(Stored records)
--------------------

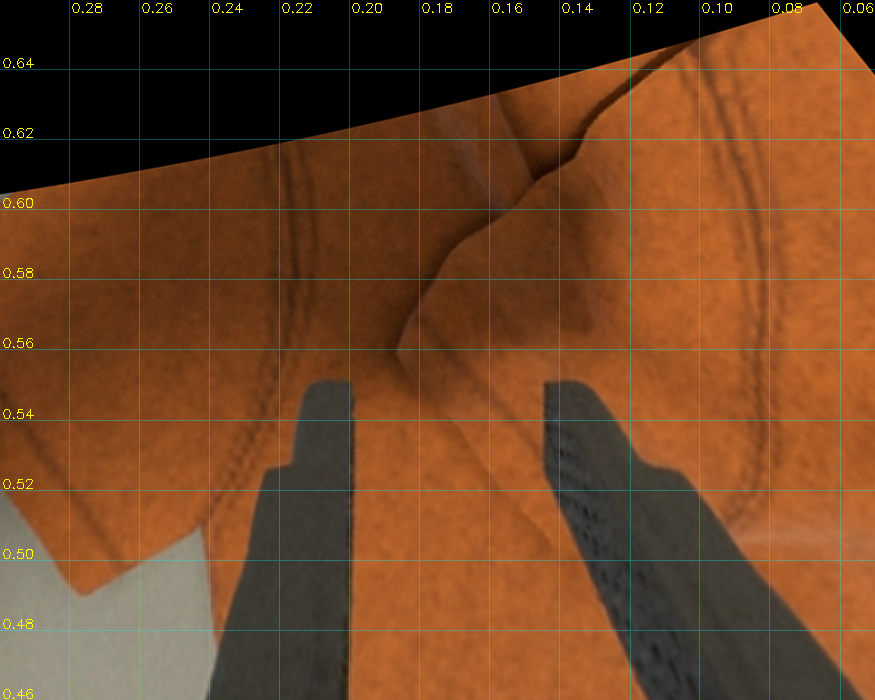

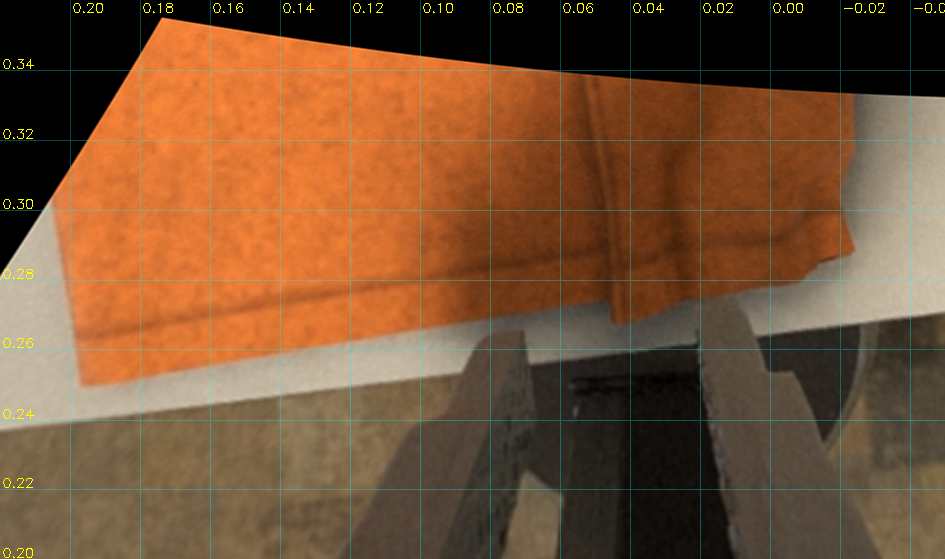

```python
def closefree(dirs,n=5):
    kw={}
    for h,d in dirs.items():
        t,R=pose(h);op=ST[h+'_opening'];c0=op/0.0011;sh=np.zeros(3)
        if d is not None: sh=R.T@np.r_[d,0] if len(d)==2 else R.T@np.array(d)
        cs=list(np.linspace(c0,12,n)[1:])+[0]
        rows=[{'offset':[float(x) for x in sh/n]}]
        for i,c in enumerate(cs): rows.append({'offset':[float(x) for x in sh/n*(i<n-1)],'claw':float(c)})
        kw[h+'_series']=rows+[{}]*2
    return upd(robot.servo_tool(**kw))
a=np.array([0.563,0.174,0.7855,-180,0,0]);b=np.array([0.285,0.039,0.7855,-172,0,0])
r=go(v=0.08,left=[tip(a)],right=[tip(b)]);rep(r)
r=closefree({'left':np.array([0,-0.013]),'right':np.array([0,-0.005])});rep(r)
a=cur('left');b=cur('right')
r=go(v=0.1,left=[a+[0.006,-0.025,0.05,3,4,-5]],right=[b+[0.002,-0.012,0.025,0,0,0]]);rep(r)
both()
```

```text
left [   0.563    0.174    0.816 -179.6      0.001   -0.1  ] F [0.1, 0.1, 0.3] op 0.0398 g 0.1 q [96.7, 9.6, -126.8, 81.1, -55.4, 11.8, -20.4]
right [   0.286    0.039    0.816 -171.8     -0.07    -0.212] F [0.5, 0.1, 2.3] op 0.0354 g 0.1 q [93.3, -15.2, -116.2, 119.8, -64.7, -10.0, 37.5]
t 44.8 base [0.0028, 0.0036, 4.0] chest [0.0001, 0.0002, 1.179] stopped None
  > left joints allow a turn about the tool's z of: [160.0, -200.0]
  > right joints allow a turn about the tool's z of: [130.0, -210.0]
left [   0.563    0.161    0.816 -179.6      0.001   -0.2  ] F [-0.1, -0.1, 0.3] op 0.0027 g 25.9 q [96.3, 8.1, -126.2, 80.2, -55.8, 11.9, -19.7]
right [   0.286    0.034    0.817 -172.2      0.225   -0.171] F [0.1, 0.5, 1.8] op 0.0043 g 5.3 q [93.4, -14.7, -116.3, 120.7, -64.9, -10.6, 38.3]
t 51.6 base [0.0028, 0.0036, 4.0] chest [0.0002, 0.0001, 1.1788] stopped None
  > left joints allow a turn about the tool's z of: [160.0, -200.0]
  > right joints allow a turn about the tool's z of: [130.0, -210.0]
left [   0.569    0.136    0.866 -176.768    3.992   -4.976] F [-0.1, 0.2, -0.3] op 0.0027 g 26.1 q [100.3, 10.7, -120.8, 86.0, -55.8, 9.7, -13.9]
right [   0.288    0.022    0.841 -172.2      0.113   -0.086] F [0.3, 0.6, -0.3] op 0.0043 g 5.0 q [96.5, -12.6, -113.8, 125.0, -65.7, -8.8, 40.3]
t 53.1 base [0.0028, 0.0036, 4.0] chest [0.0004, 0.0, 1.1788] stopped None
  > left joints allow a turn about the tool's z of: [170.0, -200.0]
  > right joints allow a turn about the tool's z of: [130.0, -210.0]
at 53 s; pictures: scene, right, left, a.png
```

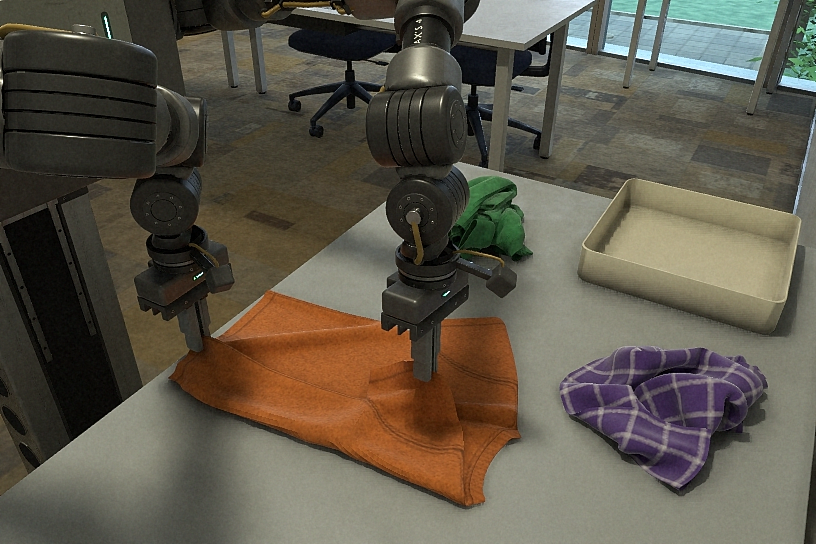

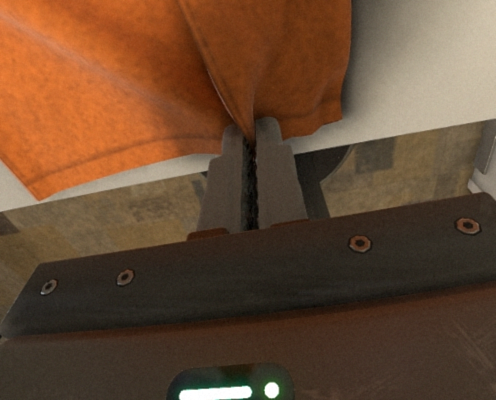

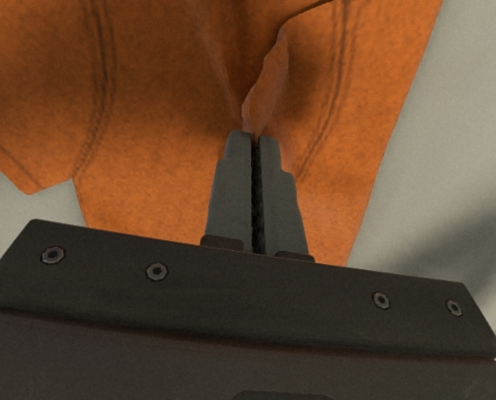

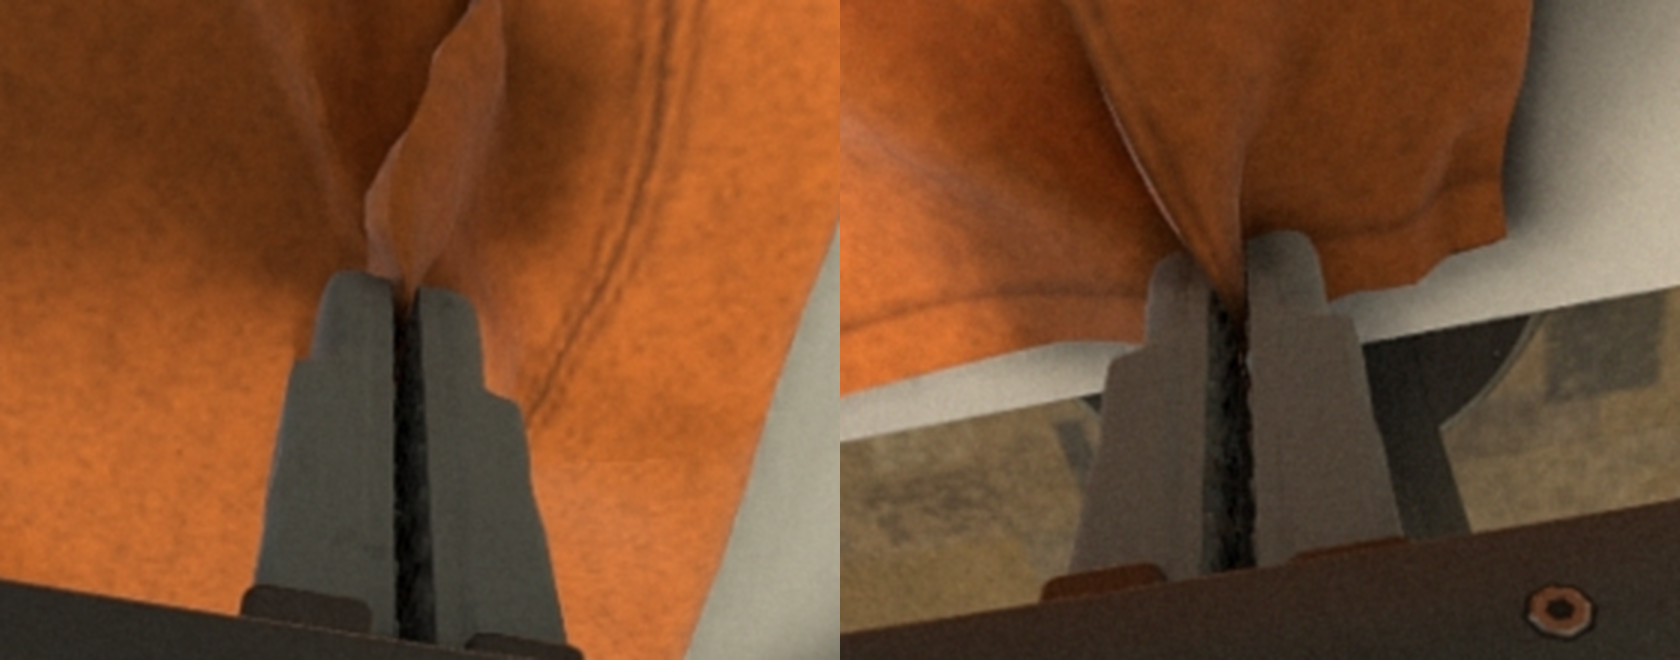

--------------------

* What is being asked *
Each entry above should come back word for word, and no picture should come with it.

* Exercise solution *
```python
def closefree(dirs,n=5):
    kw={}
    for h,d in dirs.items():
        t,R=pose(h);op=ST[h+'_opening'];c0=op/0.0011;sh=np.zeros(3)
        if d is not None: sh=R.T@np.r_[d,0] if len(d)==2 else R.T@np.array(d)
        cs=list(np.linspace(c0,12,n)[1:])+[0]
        rows=[{'offset':[float(x) for x in sh/n]}]
        for i,c in enumerate(cs): rows.append({'offset':[float(x) for x in sh/n*(i<n-1)],'claw':float(c)})
        kw[h+'_series']=rows+[{}]*2
    return upd(robot.servo_tool(**kw))
a=np.array([0.563,0.174,0.7855,-180,0,0]);b=np.array([0.285,0.039,0.7855,-172,0,0])
r=go(v=0.08,left=[tip(a)],right=[tip(b)]);rep(r)
r=closefree({'left':np.array([0,-0.013]),'right':np.array([0,-0.005])});rep(r)
a=cur('left');b=cur('right')
r=go(v=0.1,left=[a+[0.006,-0.025,0.05,3,4,-5]],right=[b+[0.002,-0.012,0.025,0,0,0]]);rep(r)
both()
```

```text
left [   0.563    0.174    0.816 -179.6      0.001   -0.1  ] F [0.1, 0.1, 0.3] op 0.0398 g 0.1 q [96.7, 9.6, -126.8, 81.1, -55.4, 11.8, -20.4]
right [   0.286    0.039    0.816 -171.8     -0.07    -0.212] F [0.5, 0.1, 2.3] op 0.0354 g 0.1 q [93.3, -15.2, -116.2, 119.8, -64.7, -10.0, 37.5]
t 44.8 base [0.0028, 0.0036, 4.0] chest [0.0001, 0.0002, 1.179] stopped None
  > left joints allow a turn about the tool's z of: [160.0, -200.0]
  > right joints allow a turn about the tool's z of: [130.0, -210.0]
left [   0.563    0.161    0.816 -179.6      0.001   -0.2  ] F [-0.1, -0.1, 0.3] op 0.0027 g 25.9 q [96.3, 8.1, -126.2, 80.2, -55.8, 11.9, -19.7]
right [   0.286    0.034    0.817 -172.2      0.225   -0.171] F [0.1, 0.5, 1.8] op 0.0043 g 5.3 q [93.4, -14.7, -116.3, 120.7, -64.9, -10.6, 38.3]
t 51.6 base [0.0028, 0.0036, 4.0] chest [0.0002, 0.0001, 1.1788] stopped None
  > left joints allow a turn about the tool's z of: [160.0, -200.0]
  > right joints allow a turn about the tool's z of: [130.0, -210.0]
left [   0.569    0.136    0.866 -176.768    3.992   -4.976] F [-0.1, 0.2, -0.3] op 0.0027 g 26.1 q [100.3, 10.7, -120.8, 86.0, -55.8, 9.7, -13.9]
right [   0.288    0.022    0.841 -172.2      0.113   -0.086] F [0.3, 0.6, -0.3] op 0.0043 g 5.0 q [96.5, -12.6, -113.8, 125.0, -65.7, -8.8, 40.3]
t 53.1 base [0.0028, 0.0036, 4.0] chest [0.0004, 0.0, 1.1788] stopped None
  > left joints allow a turn about the tool's z of: [170.0, -200.0]
  > right joints allow a turn about the tool's z of: [130.0, -210.0]
at 53 s; pictures: scene, right, left, a.png
```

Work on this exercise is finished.